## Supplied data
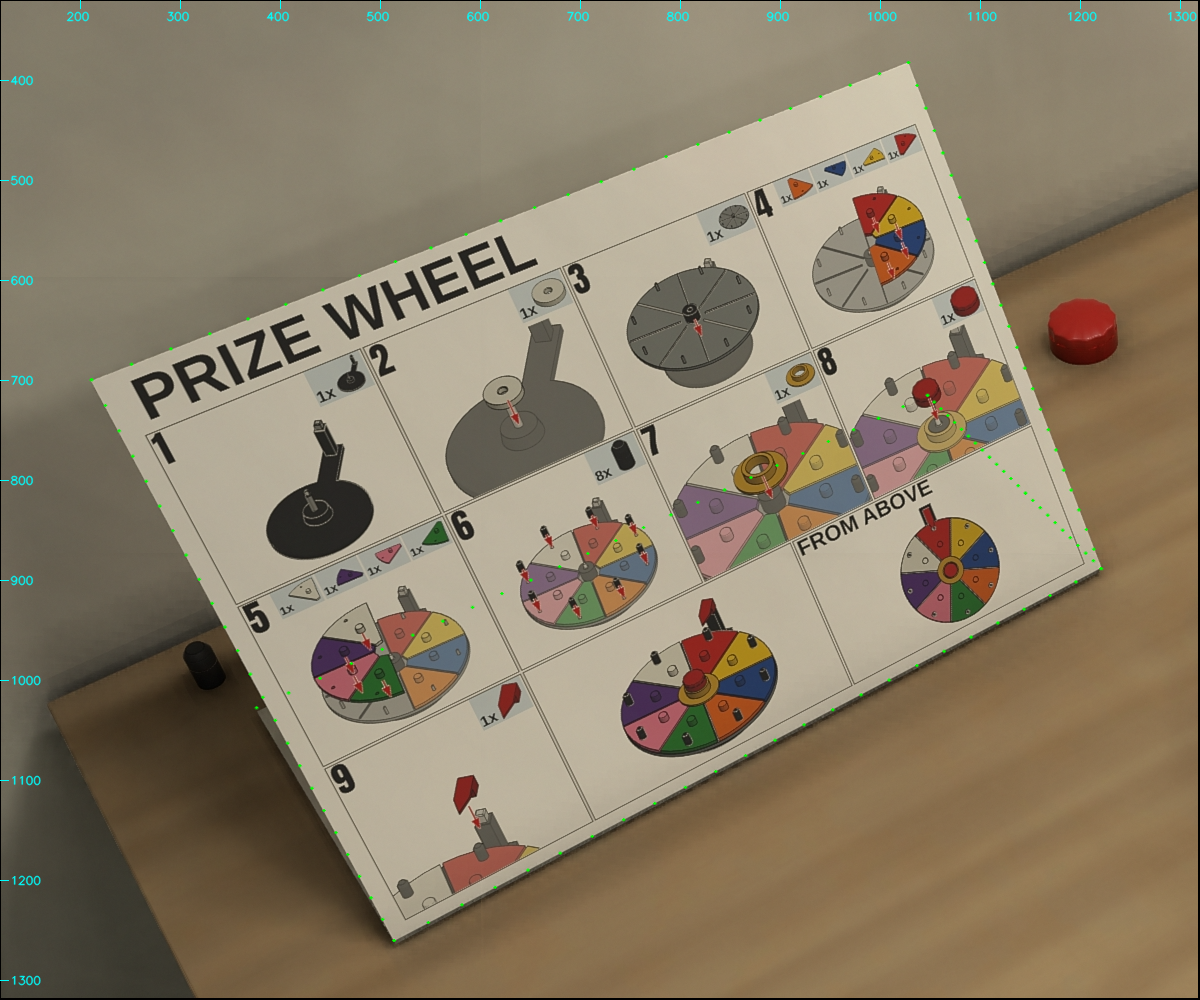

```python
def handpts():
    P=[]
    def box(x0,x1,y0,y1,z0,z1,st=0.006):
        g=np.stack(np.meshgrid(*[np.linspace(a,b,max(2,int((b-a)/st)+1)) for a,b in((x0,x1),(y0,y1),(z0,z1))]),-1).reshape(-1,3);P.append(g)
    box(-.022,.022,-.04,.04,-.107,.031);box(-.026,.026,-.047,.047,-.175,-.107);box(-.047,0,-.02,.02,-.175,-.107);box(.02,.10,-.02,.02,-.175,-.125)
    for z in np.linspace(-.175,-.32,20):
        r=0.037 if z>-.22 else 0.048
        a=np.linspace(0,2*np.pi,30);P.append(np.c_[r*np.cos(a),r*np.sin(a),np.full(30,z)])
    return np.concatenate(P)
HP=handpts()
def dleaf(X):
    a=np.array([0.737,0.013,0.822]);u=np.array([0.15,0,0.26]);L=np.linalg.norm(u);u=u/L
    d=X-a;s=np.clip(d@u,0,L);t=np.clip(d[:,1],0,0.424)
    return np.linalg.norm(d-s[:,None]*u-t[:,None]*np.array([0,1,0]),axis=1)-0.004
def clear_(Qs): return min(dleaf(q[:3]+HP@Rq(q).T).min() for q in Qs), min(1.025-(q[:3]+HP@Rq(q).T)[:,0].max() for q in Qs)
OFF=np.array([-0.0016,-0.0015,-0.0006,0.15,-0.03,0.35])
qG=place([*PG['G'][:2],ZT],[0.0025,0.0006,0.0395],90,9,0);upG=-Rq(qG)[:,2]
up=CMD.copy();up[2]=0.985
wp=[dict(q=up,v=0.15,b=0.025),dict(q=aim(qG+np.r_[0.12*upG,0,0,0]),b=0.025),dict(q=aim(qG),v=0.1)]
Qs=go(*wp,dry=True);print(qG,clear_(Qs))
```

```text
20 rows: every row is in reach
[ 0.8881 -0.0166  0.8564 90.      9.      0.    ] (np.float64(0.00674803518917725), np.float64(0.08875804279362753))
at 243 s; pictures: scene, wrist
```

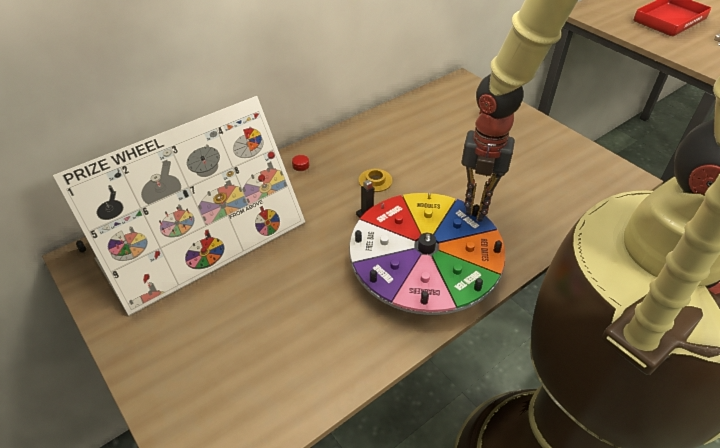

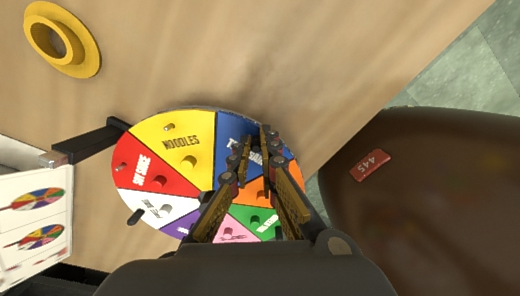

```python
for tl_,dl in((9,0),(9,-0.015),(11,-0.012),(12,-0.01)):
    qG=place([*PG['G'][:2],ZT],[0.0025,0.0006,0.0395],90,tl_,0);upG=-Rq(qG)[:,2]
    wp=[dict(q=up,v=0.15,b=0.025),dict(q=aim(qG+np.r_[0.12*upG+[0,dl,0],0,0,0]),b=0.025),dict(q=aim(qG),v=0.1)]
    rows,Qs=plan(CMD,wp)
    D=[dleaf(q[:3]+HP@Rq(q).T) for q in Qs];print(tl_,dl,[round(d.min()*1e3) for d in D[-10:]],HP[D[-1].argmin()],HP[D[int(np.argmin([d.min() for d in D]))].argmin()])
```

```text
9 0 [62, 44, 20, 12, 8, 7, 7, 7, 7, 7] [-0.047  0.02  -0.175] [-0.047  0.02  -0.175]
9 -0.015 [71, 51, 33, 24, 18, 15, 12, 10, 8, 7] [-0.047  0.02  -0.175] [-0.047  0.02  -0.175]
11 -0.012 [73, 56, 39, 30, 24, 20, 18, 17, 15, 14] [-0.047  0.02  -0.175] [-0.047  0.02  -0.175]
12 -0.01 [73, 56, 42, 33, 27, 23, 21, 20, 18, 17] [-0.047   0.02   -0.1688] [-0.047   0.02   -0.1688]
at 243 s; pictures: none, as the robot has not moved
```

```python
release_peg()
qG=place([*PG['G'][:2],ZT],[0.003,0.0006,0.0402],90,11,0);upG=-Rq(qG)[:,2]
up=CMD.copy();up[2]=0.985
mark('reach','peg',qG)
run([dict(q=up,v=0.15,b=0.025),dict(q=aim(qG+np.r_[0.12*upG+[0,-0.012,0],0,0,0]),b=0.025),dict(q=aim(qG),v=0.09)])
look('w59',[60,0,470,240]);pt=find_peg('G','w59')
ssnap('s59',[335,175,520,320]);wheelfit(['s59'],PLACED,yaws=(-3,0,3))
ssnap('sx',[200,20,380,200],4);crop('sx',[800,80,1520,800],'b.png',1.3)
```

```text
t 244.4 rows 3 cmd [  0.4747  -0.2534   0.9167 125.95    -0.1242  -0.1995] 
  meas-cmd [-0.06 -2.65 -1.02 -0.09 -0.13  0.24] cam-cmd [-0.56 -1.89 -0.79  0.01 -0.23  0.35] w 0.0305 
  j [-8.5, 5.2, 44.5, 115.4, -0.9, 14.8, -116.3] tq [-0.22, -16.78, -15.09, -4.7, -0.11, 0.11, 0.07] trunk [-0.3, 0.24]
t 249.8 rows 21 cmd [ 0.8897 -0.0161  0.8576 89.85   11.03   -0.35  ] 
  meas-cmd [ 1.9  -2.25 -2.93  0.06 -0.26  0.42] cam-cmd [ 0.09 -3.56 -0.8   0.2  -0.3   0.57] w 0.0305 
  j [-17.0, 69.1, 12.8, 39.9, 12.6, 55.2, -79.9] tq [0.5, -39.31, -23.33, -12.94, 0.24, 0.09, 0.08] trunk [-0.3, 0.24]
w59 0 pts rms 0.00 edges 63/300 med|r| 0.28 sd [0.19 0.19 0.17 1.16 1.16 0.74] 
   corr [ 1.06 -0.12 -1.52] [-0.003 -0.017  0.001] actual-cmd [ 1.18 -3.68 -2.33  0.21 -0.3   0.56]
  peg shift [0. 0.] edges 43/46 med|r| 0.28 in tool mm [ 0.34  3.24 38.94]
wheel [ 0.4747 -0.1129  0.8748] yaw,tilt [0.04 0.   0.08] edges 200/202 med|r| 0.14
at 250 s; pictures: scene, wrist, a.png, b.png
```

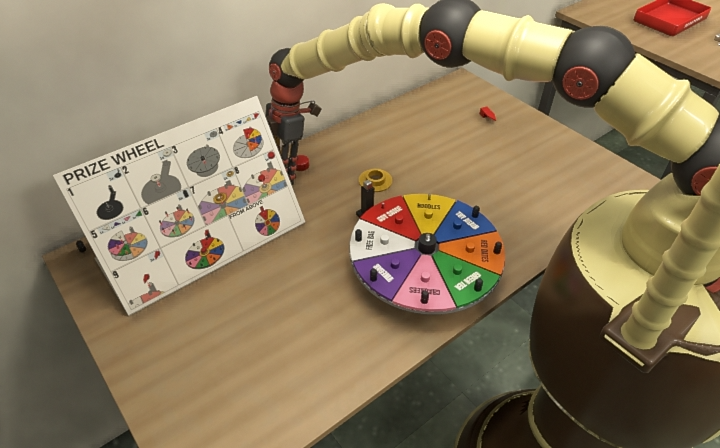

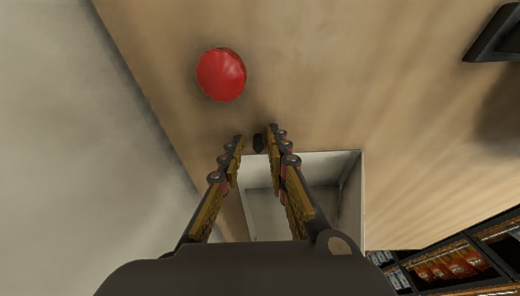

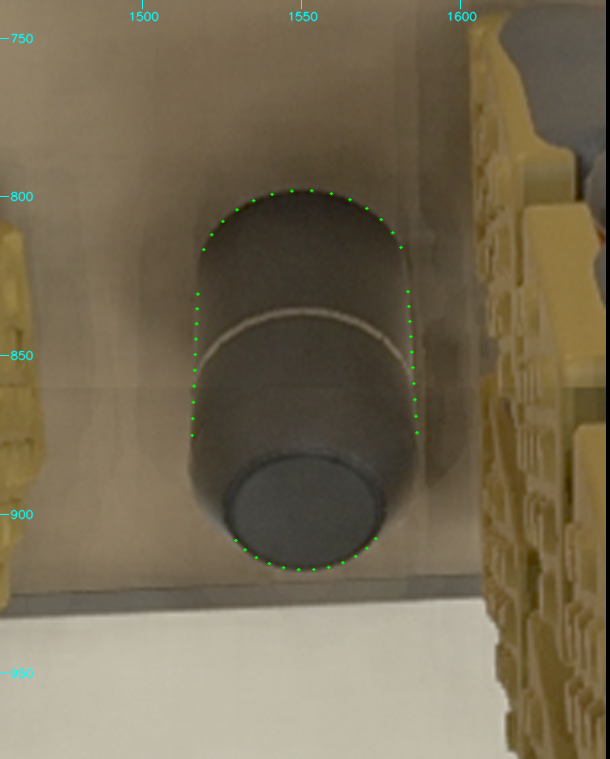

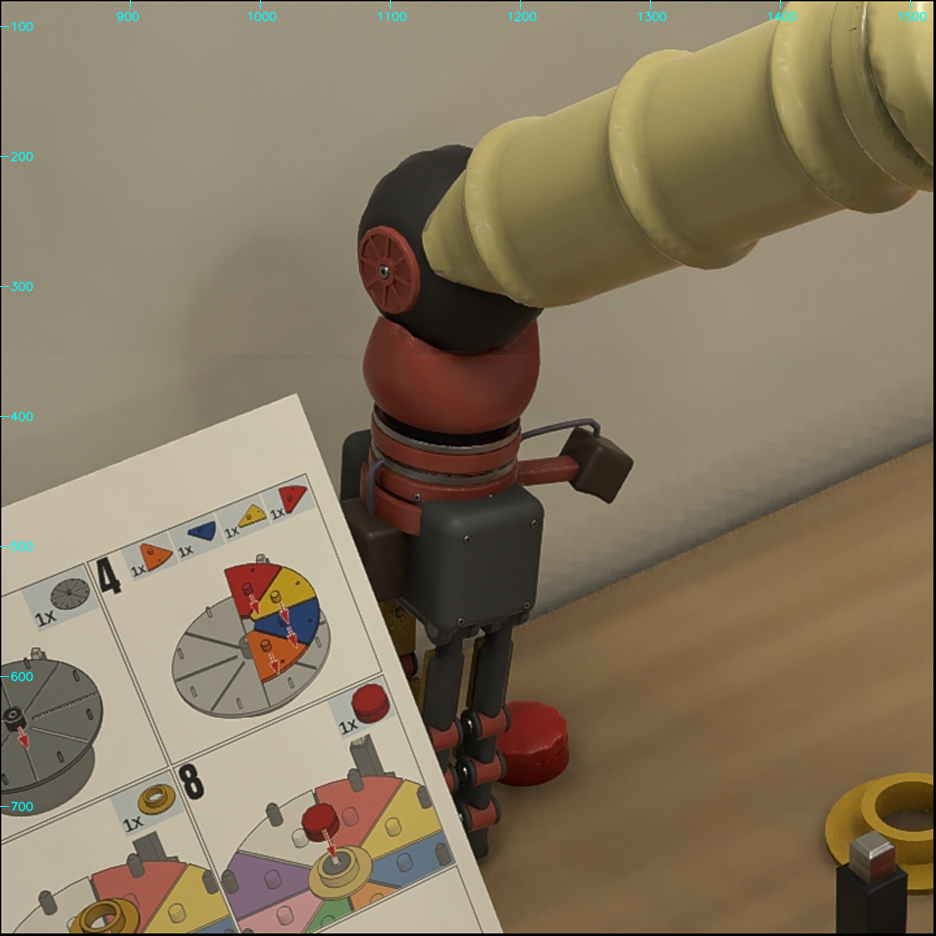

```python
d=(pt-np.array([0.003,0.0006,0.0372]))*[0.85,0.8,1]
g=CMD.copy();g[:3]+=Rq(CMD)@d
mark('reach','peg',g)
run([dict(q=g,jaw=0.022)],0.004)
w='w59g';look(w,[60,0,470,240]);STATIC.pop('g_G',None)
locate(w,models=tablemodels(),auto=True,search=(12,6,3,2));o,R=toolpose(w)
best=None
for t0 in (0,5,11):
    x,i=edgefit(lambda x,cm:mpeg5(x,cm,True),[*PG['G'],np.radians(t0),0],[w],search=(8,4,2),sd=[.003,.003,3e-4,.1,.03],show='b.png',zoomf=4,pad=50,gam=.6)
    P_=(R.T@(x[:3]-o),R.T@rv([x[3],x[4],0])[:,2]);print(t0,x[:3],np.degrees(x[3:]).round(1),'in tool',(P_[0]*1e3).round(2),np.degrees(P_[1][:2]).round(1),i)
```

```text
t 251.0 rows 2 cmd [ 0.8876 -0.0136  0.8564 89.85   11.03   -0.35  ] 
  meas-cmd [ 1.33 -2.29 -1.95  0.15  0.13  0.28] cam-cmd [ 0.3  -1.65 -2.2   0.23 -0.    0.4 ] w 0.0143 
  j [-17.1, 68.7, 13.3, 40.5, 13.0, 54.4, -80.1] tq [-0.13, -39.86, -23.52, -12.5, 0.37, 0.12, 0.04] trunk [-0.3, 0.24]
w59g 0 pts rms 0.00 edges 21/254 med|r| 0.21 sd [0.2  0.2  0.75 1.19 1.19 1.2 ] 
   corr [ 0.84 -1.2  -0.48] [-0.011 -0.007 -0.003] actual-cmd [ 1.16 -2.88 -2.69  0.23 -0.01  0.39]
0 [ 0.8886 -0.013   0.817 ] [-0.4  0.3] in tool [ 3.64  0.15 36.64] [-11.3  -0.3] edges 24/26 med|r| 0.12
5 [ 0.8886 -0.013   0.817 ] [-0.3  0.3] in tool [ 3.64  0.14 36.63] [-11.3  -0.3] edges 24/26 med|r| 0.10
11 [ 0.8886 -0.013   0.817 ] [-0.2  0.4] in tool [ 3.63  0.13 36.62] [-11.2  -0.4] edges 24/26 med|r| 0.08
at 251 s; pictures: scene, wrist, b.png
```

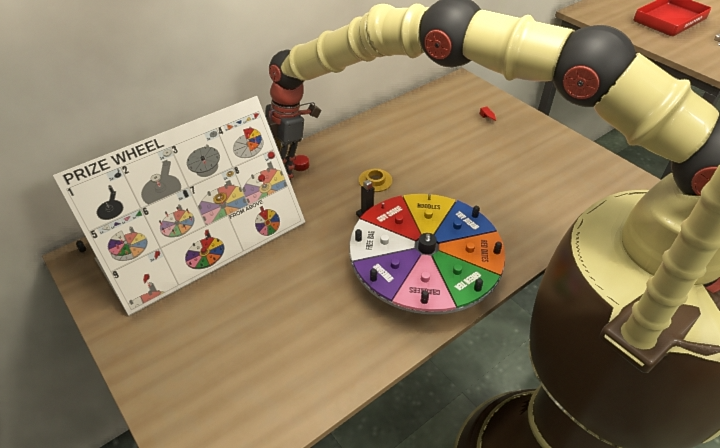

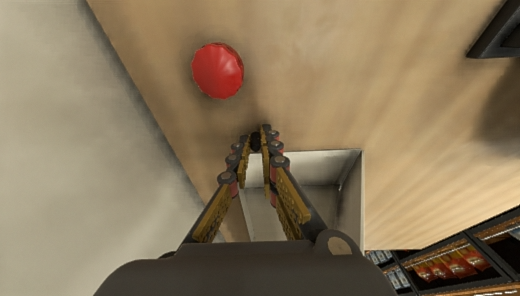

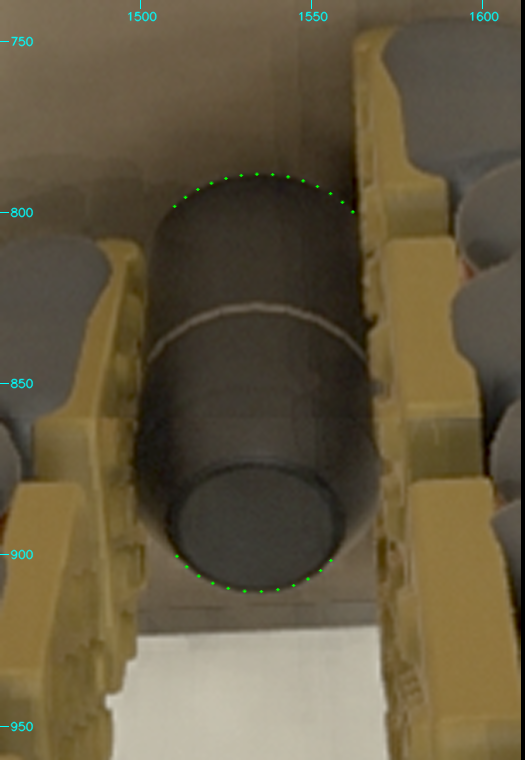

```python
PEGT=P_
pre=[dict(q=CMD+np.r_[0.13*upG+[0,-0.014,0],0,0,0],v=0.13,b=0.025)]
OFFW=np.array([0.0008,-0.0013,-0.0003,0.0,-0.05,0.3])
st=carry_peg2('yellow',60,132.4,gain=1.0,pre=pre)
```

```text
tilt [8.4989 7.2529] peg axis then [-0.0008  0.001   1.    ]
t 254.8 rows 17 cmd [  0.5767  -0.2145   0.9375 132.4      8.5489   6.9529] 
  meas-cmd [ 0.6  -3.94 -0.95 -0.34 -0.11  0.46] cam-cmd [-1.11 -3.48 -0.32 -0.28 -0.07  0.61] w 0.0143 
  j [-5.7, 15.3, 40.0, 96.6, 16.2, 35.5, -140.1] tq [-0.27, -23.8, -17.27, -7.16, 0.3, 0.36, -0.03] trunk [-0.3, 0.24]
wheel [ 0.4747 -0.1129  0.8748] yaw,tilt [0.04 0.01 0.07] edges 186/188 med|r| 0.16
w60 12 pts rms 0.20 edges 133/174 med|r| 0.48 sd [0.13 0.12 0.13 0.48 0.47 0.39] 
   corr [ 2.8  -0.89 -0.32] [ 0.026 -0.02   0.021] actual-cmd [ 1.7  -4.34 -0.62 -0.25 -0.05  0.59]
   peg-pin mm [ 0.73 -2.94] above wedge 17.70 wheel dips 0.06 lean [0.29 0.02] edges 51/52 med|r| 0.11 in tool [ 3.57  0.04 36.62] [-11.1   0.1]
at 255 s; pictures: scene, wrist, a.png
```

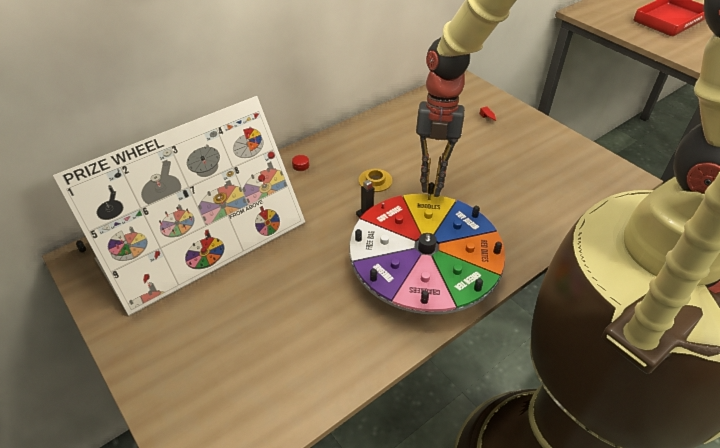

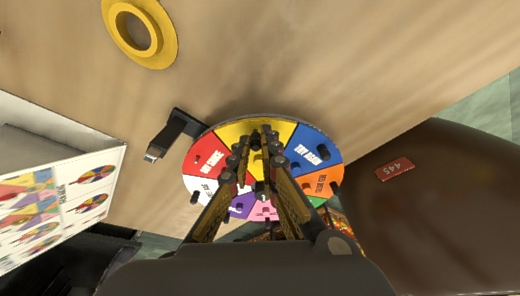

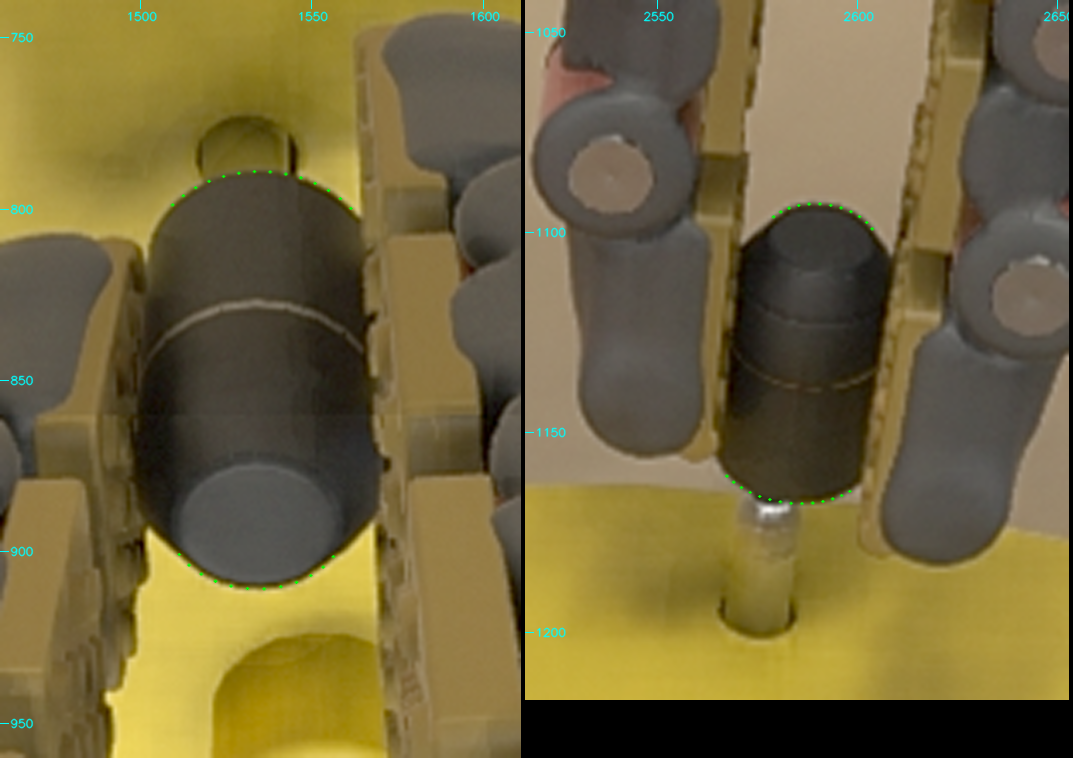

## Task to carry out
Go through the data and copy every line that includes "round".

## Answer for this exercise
    D=[dleaf(q[:3]+HP@Rq(q).T) for q in Qs];print(tl_,dl,[round(d.min()*1e3) for d in D[-10:]],HP[D[-1].argmin()],HP[D[int(np.argmin([d.min() for d in D]))].argmin()])
    P_=(R.T@(x[:3]-o),R.T@rv([x[3],x[4],0])[:,2]);print(t0,x[:3],np.degrees(x[3:]).round(1),'in tool',(P_[0]*1e3).round(2),np.degrees(P_[1][:2]).round(1),i)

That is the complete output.